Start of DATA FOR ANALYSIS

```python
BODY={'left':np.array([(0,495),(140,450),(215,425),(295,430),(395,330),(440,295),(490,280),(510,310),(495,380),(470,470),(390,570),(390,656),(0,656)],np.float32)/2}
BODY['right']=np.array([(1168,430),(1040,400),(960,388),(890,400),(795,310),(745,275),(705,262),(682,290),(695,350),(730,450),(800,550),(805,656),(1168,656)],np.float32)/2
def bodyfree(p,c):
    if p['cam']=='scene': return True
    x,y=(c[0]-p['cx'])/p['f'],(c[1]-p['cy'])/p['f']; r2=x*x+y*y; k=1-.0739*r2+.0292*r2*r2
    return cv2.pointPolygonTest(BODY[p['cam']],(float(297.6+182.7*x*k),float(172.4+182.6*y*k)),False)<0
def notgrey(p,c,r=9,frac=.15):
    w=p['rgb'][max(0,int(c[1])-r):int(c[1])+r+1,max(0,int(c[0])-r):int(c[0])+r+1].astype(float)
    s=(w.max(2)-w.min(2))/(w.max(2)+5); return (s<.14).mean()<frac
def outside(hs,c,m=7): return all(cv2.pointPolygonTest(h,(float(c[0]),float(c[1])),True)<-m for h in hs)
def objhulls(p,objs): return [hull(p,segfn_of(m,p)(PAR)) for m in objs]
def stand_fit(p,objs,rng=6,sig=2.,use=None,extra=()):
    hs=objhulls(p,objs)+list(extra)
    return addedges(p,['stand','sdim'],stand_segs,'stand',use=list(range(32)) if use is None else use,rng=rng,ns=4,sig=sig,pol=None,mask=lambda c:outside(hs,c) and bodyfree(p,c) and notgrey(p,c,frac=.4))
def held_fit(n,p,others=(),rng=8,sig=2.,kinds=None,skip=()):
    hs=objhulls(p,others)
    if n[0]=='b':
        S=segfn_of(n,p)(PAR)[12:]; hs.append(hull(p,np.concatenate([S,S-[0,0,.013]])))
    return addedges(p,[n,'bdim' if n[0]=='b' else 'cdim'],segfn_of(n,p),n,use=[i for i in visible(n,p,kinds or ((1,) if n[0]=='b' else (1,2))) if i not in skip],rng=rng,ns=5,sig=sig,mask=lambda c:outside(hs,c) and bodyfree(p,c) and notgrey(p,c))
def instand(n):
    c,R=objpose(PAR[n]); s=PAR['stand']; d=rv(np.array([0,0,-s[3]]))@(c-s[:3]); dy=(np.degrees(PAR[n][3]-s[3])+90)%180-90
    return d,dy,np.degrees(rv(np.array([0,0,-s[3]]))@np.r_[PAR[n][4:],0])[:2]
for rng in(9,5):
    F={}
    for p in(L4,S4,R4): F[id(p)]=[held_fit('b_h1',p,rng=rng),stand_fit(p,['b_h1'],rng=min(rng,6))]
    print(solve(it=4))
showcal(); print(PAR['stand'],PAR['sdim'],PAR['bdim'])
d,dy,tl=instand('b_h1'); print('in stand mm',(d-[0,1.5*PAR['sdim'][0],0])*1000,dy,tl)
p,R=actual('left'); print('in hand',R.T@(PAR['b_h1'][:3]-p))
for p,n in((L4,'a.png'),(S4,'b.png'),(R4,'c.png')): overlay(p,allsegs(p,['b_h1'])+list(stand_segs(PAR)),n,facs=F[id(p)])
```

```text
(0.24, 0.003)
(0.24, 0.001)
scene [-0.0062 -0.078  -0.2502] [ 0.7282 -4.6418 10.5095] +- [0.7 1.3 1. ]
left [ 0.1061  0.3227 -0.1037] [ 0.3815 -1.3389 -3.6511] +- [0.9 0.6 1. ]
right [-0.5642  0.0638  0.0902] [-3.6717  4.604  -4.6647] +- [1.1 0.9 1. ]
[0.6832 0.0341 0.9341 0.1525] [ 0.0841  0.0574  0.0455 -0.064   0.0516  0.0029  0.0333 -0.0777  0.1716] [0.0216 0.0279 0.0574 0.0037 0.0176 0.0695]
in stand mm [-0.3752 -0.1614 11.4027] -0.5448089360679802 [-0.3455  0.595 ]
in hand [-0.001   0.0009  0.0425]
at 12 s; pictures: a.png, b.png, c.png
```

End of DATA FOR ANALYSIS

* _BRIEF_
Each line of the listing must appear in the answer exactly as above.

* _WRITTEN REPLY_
```python
BODY={'left':np.array([(0,495),(140,450),(215,425),(295,430),(395,330),(440,295),(490,280),(510,310),(495,380),(470,470),(390,570),(390,656),(0,656)],np.float32)/2}
BODY['right']=np.array([(1168,430),(1040,400),(960,388),(890,400),(795,310),(745,275),(705,262),(682,290),(695,350),(730,450),(800,550),(805,656),(1168,656)],np.float32)/2
def bodyfree(p,c):
    if p['cam']=='scene': return True
    x,y=(c[0]-p['cx'])/p['f'],(c[1]-p['cy'])/p['f']; r2=x*x+y*y; k=1-.0739*r2+.0292*r2*r2
    return cv2.pointPolygonTest(BODY[p['cam']],(float(297.6+182.7*x*k),float(172.4+182.6*y*k)),False)<0
def notgrey(p,c,r=9,frac=.15):
    w=p['rgb'][max(0,int(c[1])-r):int(c[1])+r+1,max(0,int(c[0])-r):int(c[0])+r+1].astype(float)
    s=(w.max(2)-w.min(2))/(w.max(2)+5); return (s<.14).mean()<frac
def outside(hs,c,m=7): return all(cv2.pointPolygonTest(h,(float(c[0]),float(c[1])),True)<-m for h in hs)
def objhulls(p,objs): return [hull(p,segfn_of(m,p)(PAR)) for m in objs]
def stand_fit(p,objs,rng=6,sig=2.,use=None,extra=()):
    hs=objhulls(p,objs)+list(extra)
    return addedges(p,['stand','sdim'],stand_segs,'stand',use=list(range(32)) if use is None else use,rng=rng,ns=4,sig=sig,pol=None,mask=lambda c:outside(hs,c) and bodyfree(p,c) and notgrey(p,c,frac=.4))
def held_fit(n,p,others=(),rng=8,sig=2.,kinds=None,skip=()):
    hs=objhulls(p,others)
    if n[0]=='b':
        S=segfn_of(n,p)(PAR)[12:]; hs.append(hull(p,np.concatenate([S,S-[0,0,.013]])))
    return addedges(p,[n,'bdim' if n[0]=='b' else 'cdim'],segfn_of(n,p),n,use=[i for i in visible(n,p,kinds or ((1,) if n[0]=='b' else (1,2))) if i not in skip],rng=rng,ns=5,sig=sig,mask=lambda c:outside(hs,c) and bodyfree(p,c) and notgrey(p,c))
def instand(n):
    c,R=objpose(PAR[n]); s=PAR['stand']; d=rv(np.array([0,0,-s[3]]))@(c-s[:3]); dy=(np.degrees(PAR[n][3]-s[3])+90)%180-90
    return d,dy,np.degrees(rv(np.array([0,0,-s[3]]))@np.r_[PAR[n][4:],0])[:2]
for rng in(9,5):
    F={}
    for p in(L4,S4,R4): F[id(p)]=[held_fit('b_h1',p,rng=rng),stand_fit(p,['b_h1'],rng=min(rng,6))]
    print(solve(it=4))
showcal(); print(PAR['stand'],PAR['sdim'],PAR['bdim'])
d,dy,tl=instand('b_h1'); print('in stand mm',(d-[0,1.5*PAR['sdim'][0],0])*1000,dy,tl)
p,R=actual('left'); print('in hand',R.T@(PAR['b_h1'][:3]-p))
for p,n in((L4,'a.png'),(S4,'b.png'),(R4,'c.png')): overlay(p,allsegs(p,['b_h1'])+list(stand_segs(PAR)),n,facs=F[id(p)])
```

```text
(0.24, 0.003)
(0.24, 0.001)
scene [-0.0062 -0.078  -0.2502] [ 0.7282 -4.6418 10.5095] +- [0.7 1.3 1. ]
left [ 0.1061  0.3227 -0.1037] [ 0.3815 -1.3389 -3.6511] +- [0.9 0.6 1. ]
right [-0.5642  0.0638  0.0902] [-3.6717  4.604  -4.6647] +- [1.1 0.9 1. ]
[0.6832 0.0341 0.9341 0.1525] [ 0.0841  0.0574  0.0455 -0.064   0.0516  0.0029  0.0333 -0.0777  0.1716] [0.0216 0.0279 0.0574 0.0037 0.0176 0.0695]
in stand mm [-0.3752 -0.1614 11.4027] -0.5448089360679802 [-0.3455  0.595 ]
in hand [-0.001   0.0009  0.0425]
at 12 s; pictures: a.png, b.png, c.png
```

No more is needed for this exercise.